— Нет. Адель не ответственна ни за грехи матери, ни за ваши. Я привязалась к ней; а теперь, когда узнала, что она в известном смысле сирота — мать ее бросила, а вы, сэр, от нее отрекаетесь, — моя привязанность к ней станет еще крепче. Неужели я могла бы предпочесть какого-нибудь избалованного ребенка из богатой семьи, ненавидящего свою гувернантку, маленькой одинокой сиротке, которая относится ко мне, как к другу?
— Ах, вот как вы на это смотрите! Ну, а теперь мне пора домой; и вам тоже, уже темнеет.
Но я осталась еще на несколько минут с Аделью и Пилотом, побегала и сыграла партию в волан. Когда я вошла в дом и сняла с девочки пальто и шляпу, я посадила ее на колени и продержала целый час, разрешив ей болтать сколько вздумается.
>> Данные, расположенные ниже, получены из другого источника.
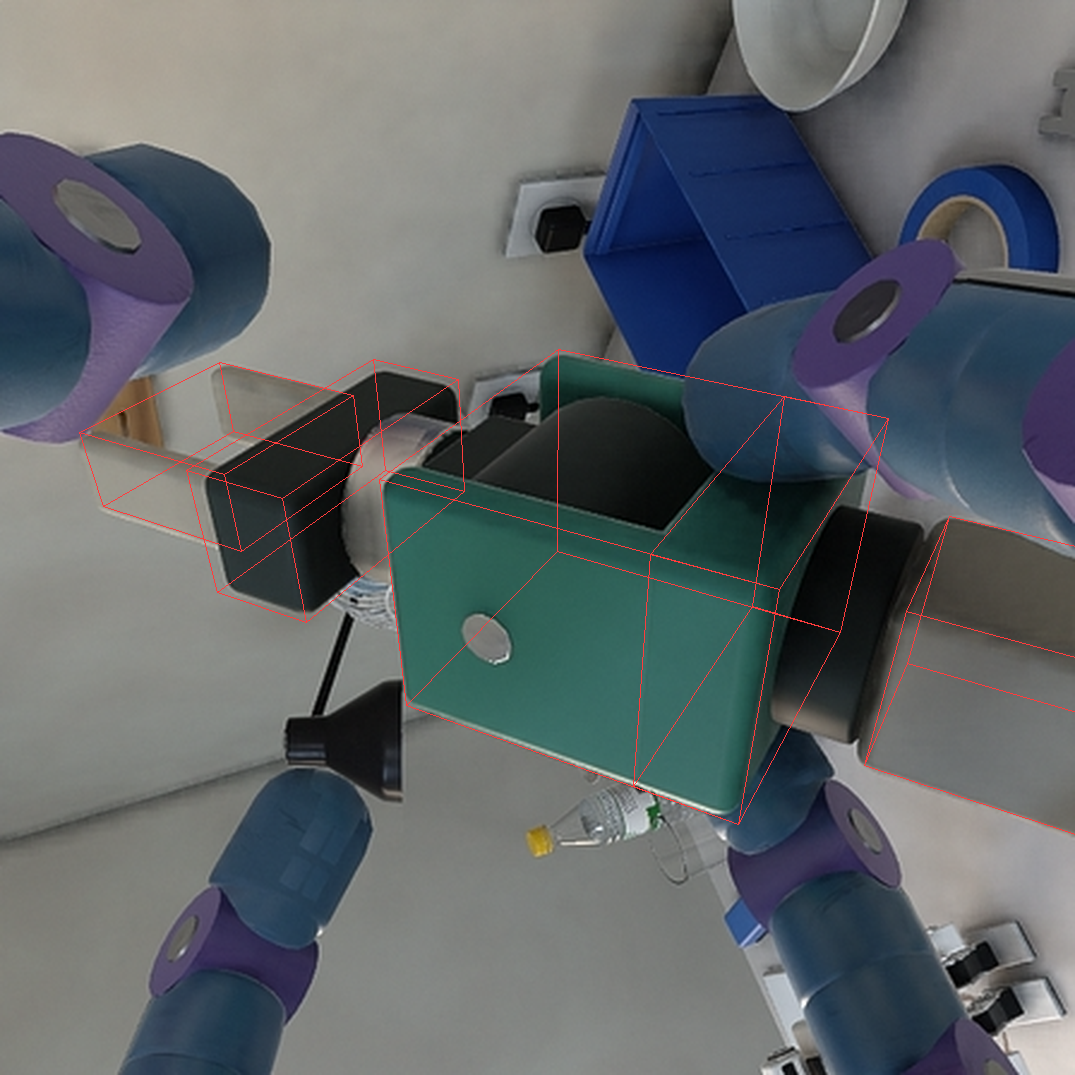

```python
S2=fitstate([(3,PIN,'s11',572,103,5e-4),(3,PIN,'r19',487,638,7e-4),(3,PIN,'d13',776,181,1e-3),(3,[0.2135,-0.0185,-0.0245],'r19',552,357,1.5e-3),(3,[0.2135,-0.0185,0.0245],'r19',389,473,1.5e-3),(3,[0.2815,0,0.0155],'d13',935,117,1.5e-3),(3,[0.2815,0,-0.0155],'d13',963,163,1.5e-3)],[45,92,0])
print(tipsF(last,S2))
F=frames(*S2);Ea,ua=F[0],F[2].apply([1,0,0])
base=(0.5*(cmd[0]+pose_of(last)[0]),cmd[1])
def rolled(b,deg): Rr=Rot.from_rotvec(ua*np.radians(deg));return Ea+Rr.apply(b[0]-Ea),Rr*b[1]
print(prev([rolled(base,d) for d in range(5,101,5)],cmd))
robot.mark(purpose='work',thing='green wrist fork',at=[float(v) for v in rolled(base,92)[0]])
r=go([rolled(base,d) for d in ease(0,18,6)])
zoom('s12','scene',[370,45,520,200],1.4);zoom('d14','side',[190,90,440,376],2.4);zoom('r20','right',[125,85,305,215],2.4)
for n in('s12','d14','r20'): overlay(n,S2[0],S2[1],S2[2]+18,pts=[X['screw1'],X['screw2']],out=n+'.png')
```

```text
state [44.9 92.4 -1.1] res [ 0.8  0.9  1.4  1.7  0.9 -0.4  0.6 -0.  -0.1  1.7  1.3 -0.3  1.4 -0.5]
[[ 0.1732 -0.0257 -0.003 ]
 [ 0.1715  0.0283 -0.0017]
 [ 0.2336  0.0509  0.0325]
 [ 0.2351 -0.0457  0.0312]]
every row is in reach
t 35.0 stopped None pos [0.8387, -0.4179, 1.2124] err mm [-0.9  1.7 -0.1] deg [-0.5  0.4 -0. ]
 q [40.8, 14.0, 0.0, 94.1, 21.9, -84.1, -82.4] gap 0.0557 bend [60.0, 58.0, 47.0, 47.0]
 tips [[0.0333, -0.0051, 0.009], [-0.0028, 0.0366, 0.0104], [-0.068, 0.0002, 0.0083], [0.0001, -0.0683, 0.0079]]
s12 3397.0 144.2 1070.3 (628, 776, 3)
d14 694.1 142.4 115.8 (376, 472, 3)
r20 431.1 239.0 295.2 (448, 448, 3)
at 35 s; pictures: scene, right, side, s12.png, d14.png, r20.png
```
Я даже не удерживала ее от того жеманства и тех легких вольностей, к которым она была так склонна, когда чувствовала, что на нее обращают внимание, и которые выдавали легкомыслие ее характера, вероятно унаследованное от матери и едва ли присущее маленькой англичанке. Однако у нее были и достоинства, и теперь я была склонна даже преувеличивать их. Но я тщетно искала в ней какого-нибудь сходства с мистером Рочестером: ни своими чертами, ни своим выражением — ничем это личико не напоминало его. И мне было жаль: если бы удалось установить такое сходство, он больше уделял бы ей внимания.
Лишь вечером, удалившись к себе в комнату, я подробно могла вспомнить все рассказанное мне мистером Рочестером. Как он и отметил, сама эта история была достаточно тривиальна. Страсть богатого англичанина к французской танцовщице и ее измена — случай, довольно обычный в обществе. Но было нечто, бесспорно, очень странное в том глубоком волнении, которое овладело им, когда он попытался выразить свои теперешние чувства — радость, вызванную решением отныне жить здесь, в этом старом доме, в этой местности.
С удивлением размышляла я над этим обстоятельством; но, сознавая, что бессильна разгадать эту загадку в настоящую минуту, я постепенно отвлеклась в сторону и задумалась над отношением хозяина ко мне самой. Мне казалось, что его исповедь — это благодарность за мою скромность; так я и приняла ее. В последнее время он стал относиться ко мне ровнее, чем вначале. Я чувствовала, что никогда ему не мешаю; он больше не приветствовал меня с ледяным высокомерием при случайных встречах и, казалось, бывал им рад. Всегда у него находилось для меня ласковое слово, а иногда и улыбка. Если же он приглашал меня к себе, то удостаивал сердечного приема, и я чувствовала, что действительно развлекаю его и что эти вечерние беседы так же приятны ему, как и мне.
Сама я говорила сравнительно мало, зато с наслаждением слушала его. Он был общителен по природе; очевидно, ему нравилось рисовать перед неискушенной слушательницей картины жизни и нравов (я имею в виду не те, где изображалась бы порочная жизнь и постыдные нравы, но такие, которые уносили меня в другой, более широкий мир, радовавший своей новизной); и я с радостью воспринимала от него новые идеи и, представляя себе те эпизоды, о которых он рассказывал мне, мысленно следовала за ним в неведомые области, которые он раскрывал передо мной, никогда не удивляя и не смущая мой ум какими-либо рискованными намеками.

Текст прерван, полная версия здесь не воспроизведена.